The waltz. The tango. The Cha-Cha Slide. There’s a dance for everyone, but what if you couldn’t stop doing it no matter how much you wanted to—as if the power of dance compelled you?

In July 1518, residents of Strasbourg, France, found themselves twisting their lives away when a mystery ailment caused hundreds of people to dance nonstop through the dog days of summer. Talk about burning up the dance floor!

A woman named Frau Troffeta kicked off the dance-a-thon by dazzling crowds with her moves. Onlookers clapped and cheered, invigorated by Troffeta’s presumed joyfulness and energy.
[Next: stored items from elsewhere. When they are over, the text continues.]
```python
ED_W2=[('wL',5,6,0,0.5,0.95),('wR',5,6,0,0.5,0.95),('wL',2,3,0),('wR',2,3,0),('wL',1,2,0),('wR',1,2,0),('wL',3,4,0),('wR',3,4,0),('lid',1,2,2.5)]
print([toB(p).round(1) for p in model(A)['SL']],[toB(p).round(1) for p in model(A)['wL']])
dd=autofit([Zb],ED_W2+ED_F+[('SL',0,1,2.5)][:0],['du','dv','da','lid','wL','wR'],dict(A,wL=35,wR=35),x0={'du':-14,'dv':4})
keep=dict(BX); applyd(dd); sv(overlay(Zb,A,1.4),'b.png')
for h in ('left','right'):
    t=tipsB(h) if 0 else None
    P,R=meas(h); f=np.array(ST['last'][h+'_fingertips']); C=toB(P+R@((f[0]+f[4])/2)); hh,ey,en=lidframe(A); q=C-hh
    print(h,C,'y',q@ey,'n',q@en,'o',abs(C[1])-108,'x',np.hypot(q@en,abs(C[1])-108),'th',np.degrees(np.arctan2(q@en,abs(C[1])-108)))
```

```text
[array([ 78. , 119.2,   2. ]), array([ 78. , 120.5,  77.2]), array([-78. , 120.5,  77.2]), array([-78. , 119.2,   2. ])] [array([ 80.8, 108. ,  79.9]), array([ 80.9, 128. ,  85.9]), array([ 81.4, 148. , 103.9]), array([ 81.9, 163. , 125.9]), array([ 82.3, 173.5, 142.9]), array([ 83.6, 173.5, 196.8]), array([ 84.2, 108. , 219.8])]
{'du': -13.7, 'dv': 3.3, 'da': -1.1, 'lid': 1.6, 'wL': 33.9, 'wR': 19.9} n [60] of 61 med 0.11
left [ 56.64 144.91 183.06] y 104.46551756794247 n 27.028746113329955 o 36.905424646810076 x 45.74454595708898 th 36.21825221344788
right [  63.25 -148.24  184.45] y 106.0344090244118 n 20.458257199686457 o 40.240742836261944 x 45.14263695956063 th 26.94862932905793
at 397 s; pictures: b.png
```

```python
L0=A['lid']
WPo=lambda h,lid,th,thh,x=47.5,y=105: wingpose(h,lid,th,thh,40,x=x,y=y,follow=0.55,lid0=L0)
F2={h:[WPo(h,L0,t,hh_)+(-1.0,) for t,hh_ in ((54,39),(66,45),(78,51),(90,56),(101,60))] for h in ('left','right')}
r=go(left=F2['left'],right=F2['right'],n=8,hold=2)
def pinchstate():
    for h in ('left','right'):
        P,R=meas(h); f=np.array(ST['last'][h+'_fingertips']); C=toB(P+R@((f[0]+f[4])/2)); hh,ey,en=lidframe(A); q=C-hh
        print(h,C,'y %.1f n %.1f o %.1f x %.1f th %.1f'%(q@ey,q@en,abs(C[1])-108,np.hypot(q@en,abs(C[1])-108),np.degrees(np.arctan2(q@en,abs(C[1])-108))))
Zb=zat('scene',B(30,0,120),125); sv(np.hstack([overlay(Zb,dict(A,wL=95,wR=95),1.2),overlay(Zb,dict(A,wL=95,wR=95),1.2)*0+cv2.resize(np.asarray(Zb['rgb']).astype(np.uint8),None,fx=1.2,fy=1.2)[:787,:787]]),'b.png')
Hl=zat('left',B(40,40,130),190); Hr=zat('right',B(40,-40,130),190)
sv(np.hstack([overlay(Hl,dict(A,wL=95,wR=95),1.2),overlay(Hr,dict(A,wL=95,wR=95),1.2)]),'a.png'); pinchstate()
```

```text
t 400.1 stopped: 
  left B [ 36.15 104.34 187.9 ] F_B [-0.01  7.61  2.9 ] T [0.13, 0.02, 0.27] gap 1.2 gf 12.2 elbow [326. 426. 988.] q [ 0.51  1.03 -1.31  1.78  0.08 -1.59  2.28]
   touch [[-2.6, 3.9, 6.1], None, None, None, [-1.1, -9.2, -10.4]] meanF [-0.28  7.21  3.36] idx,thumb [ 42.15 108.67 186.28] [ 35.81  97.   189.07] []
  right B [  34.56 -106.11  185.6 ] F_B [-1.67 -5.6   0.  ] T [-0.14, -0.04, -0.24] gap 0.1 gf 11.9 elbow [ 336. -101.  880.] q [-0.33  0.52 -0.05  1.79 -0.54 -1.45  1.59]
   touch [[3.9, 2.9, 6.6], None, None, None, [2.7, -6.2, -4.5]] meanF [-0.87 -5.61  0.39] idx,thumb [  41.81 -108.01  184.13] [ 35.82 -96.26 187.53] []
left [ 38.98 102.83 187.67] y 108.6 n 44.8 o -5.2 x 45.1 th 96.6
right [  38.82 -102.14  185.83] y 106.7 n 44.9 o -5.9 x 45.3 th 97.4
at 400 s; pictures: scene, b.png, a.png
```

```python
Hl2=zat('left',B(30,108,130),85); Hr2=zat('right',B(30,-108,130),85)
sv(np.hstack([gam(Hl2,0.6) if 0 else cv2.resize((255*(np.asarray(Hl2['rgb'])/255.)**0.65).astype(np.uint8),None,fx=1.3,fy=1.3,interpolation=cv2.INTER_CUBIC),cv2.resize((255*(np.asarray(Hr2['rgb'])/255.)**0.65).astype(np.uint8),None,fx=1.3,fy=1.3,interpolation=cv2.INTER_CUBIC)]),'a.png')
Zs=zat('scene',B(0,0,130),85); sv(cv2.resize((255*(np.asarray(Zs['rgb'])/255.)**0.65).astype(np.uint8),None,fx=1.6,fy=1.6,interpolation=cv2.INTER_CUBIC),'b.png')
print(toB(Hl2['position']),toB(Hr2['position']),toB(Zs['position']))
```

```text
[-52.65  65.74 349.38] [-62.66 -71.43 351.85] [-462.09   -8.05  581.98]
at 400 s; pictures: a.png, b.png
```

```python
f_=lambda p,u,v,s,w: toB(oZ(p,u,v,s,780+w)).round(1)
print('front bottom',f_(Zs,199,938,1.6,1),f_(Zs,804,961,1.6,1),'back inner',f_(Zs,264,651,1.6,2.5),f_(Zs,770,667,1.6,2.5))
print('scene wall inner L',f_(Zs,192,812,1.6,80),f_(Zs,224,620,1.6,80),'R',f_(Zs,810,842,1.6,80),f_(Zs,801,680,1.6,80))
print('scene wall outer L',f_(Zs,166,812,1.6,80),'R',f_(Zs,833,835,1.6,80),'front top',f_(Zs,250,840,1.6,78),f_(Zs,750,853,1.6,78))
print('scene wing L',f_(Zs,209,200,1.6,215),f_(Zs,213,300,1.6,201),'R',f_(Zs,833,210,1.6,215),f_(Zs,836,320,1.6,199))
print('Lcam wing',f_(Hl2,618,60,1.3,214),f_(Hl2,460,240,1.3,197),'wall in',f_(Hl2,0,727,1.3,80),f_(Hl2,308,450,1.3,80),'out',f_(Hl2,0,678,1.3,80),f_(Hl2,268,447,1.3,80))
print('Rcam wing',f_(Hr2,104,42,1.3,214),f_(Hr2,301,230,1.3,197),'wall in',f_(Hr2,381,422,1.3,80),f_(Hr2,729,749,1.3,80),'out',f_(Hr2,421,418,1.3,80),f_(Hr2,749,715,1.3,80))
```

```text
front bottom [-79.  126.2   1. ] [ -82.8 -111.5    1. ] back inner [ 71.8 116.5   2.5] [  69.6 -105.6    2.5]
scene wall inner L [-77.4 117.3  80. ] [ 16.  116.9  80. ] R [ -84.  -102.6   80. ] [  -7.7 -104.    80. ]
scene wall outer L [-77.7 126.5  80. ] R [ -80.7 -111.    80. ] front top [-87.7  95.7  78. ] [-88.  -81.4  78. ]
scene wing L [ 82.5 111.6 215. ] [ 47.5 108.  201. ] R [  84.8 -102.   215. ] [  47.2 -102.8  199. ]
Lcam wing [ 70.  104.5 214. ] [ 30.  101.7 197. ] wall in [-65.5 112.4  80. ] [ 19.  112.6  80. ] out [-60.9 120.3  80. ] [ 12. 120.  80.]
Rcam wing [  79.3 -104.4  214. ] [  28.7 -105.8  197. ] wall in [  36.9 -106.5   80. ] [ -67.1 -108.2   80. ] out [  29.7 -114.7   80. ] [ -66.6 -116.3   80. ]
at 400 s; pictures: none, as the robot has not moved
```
Her grand solo continued for six days straight until dozens of others began to join in and, with that, the dance craze had officially struck the city, claiming 400 victims by August!

While dancing the night away may sound like a grand old-time, it turns out the same cannot be said for months of hysterical shimmying and shaking. This was one dance party even Casey Kasem wouldn’t have wanted in on!

Local physicians were baffled by the occurrence and suggested that those inflicted should be bled. The town nixed this idea and instead determined that those affected should carry on with their jigs until the fever went away. They even constructed a stage and hired professional musicians and dancers to throw an impromptu marathon!

Soon enough, dancers began fainting from exhaustion, with many even dancing themselves to death, having suffered strokes and heart attacks. At one point, 15 people were dying per day from the rigors of constant movement.

Dancing Plague of 1518

Engraving portrays three women affected by the plague. Work based on original drawing by Pieter Brueghel, who supposedly witnessed a subsequent outbreak in 1564 in Flanders.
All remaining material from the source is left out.